Doubts

Day 2 – Page 2
I awoke this morning in panic. What if I can’t overcome these challenges? What if the stars don’t align in our favor? What if I fail? It’s so easy to let yourself be consumed by doubt, by fear. I have been in this place for awhile now – afraid we aren’t going to see daylight again and everything we have worked so hard for will be for naught. Doubts. So many doubts. So many that I become immobilized. And that means the doubt wins.
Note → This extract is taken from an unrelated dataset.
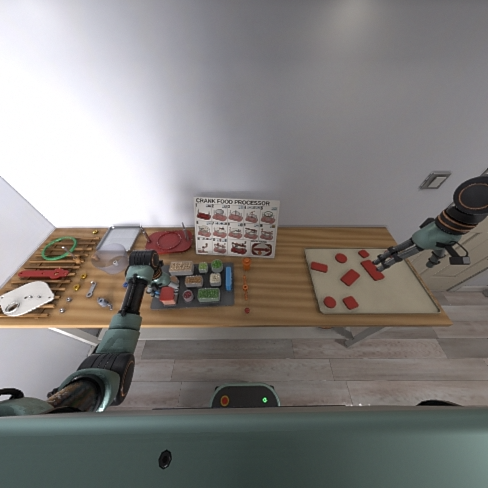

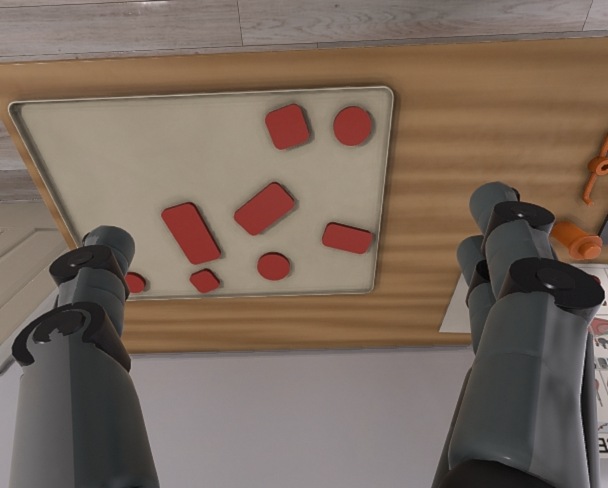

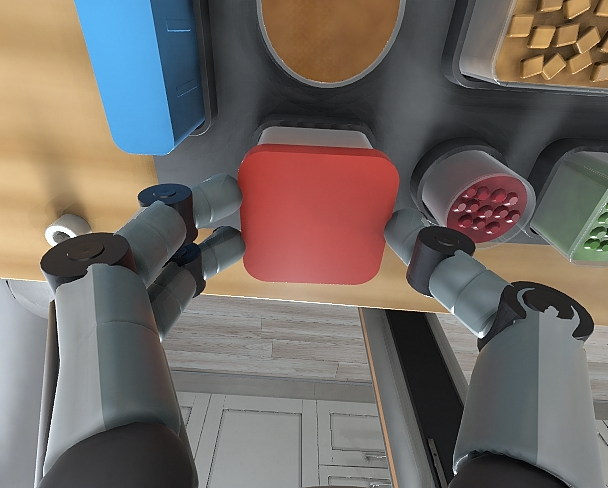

“Doubt kills more dreams than failure ever will.” Being a designer and artist, you aren’t putting a quilt out there to be judged, you are putting yourself out there. It’s hard. And that nagging little voice keeps yapping. We learned in a training course that the little voice is referred to as your “monkey mind”. To overcome it, we had to write down everything our monkey mind said over a week’s course. You hardly pay it any mind, but that little voice is very negative…and it affects what you do, and the way you do it.
So, the only thing I can do is try. Take action. MOVE! I spent the day in the studio working. designing – something I haven’t done much of lately. It felt refreshing. And I accomplished things. I can’t share them yet, but I will soon. Creativity is my outlet, and I have to learn to rely on it to keep me moving forward. I don’t have to worry that everyone likes what I do – I just have to worry that I like it. And if I like it, I’m sure there will be others as well. On a scale of 1 – 10, I would rate today an 8. If there were sand and a palm tree outside instead of snow – then it would be a 10! =)
What do you do when doubt creeps in and affects your momentum?